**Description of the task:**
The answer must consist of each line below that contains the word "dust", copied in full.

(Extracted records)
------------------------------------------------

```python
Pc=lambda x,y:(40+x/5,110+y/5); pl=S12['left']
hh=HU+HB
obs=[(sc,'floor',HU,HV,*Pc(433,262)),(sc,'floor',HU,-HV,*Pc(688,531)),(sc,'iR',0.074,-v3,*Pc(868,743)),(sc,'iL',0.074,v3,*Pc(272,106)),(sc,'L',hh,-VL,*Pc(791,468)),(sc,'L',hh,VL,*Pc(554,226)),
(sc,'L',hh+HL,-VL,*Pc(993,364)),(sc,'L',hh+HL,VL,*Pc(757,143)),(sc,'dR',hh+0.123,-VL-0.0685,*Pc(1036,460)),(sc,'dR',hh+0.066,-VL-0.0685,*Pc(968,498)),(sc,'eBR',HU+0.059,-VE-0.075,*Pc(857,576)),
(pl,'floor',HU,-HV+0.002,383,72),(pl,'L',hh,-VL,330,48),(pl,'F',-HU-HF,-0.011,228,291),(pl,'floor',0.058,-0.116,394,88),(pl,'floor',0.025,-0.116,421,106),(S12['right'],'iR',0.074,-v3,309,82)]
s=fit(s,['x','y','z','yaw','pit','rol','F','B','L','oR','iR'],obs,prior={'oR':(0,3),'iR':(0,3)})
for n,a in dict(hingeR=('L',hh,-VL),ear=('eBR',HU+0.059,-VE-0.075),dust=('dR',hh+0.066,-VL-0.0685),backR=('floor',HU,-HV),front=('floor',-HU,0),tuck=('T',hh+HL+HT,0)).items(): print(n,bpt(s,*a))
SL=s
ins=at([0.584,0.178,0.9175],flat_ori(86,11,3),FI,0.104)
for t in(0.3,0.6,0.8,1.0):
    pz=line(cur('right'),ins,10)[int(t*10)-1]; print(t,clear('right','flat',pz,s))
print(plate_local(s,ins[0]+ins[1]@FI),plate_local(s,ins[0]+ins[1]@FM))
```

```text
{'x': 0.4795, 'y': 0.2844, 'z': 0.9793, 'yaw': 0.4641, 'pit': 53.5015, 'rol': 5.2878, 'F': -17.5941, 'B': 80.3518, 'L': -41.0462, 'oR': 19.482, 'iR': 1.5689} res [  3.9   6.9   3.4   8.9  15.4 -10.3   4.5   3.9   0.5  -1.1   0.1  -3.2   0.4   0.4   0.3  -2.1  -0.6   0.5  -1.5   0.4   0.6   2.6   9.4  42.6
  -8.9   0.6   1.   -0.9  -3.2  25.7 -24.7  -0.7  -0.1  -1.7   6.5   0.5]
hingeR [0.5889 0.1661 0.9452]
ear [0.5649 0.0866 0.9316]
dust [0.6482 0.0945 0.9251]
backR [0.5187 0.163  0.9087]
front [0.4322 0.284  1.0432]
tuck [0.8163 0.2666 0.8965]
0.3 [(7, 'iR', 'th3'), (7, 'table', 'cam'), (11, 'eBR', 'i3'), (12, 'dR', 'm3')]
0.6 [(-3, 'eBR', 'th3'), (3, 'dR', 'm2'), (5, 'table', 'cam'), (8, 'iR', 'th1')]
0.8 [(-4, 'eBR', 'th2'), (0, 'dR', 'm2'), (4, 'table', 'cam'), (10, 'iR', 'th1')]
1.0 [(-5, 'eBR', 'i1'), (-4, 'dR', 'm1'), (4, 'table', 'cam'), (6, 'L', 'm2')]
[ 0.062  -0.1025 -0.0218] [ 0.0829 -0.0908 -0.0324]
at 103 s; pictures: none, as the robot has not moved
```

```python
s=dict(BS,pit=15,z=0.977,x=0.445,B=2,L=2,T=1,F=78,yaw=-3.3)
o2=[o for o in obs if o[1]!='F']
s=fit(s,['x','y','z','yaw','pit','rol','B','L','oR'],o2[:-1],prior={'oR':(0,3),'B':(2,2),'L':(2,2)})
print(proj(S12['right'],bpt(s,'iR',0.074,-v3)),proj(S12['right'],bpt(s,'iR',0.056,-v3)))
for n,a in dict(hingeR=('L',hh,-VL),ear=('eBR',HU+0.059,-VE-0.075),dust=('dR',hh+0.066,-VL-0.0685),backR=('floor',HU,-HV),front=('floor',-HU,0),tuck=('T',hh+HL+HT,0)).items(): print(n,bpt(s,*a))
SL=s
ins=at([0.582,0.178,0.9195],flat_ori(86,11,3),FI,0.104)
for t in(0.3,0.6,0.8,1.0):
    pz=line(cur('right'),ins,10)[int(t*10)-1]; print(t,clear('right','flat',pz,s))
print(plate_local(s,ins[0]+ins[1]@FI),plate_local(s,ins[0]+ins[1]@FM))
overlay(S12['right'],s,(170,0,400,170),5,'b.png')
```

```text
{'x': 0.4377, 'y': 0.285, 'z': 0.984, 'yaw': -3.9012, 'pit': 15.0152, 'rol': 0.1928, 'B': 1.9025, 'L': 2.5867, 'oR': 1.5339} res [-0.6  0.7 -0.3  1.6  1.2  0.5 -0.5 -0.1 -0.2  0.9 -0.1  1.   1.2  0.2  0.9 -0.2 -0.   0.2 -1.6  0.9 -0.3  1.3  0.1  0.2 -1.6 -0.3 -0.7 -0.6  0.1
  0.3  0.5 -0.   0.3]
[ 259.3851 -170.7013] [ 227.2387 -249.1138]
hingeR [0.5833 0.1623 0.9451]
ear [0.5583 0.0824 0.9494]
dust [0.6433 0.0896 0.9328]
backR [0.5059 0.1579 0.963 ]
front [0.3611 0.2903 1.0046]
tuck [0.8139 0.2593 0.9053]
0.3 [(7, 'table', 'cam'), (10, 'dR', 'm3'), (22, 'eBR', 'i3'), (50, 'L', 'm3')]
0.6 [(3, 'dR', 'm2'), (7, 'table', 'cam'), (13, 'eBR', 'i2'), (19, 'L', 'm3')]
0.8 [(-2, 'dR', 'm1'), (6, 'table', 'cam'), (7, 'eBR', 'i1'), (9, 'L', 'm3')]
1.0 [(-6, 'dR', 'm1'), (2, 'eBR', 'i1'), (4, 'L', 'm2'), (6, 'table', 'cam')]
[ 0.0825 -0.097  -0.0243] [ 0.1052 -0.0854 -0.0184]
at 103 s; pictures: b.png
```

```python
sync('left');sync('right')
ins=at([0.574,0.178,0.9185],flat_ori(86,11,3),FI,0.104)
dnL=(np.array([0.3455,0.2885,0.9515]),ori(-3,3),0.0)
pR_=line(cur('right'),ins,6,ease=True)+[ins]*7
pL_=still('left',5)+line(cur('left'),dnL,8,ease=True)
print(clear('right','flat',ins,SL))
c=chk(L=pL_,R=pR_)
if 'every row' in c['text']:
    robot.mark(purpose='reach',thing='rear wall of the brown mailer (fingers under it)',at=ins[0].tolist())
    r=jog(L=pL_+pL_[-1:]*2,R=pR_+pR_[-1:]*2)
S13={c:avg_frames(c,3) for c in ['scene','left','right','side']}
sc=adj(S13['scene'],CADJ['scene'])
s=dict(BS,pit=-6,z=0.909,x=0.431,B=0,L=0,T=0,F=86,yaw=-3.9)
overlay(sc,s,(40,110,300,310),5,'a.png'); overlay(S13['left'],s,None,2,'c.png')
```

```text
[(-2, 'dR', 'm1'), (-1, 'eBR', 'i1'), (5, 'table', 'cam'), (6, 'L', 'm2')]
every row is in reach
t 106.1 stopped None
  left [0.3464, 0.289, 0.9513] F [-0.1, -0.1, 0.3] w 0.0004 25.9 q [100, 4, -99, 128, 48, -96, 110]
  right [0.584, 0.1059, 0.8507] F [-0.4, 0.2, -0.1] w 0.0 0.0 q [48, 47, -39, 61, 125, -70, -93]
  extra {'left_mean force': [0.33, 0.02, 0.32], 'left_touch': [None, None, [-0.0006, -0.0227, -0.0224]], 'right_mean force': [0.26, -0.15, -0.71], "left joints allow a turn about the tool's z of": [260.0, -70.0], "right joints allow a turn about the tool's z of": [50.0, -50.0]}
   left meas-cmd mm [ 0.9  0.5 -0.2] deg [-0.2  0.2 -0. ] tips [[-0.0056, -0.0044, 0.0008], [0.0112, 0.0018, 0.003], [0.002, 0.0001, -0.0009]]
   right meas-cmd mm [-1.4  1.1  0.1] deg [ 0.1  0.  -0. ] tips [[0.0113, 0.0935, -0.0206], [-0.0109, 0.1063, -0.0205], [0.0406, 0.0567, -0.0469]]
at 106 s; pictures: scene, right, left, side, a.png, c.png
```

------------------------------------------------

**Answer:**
for n,a in dict(hingeR=('L',hh,-VL),ear=('eBR',HU+0.059,-VE-0.075),dust=('dR',hh+0.066,-VL-0.0685),backR=('floor',HU,-HV),front=('floor',-HU,0),tuck=('T',hh+HL+HT,0)).items(): print(n,bpt(s,*a))
dust [0.6482 0.0945 0.9251]
for n,a in dict(hingeR=('L',hh,-VL),ear=('eBR',HU+0.059,-VE-0.075),dust=('dR',hh+0.066,-VL-0.0685),backR=('floor',HU,-HV),front=('floor',-HU,0),tuck=('T',hh+HL+HT,0)).items(): print(n,bpt(s,*a))
dust [0.6433 0.0896 0.9328]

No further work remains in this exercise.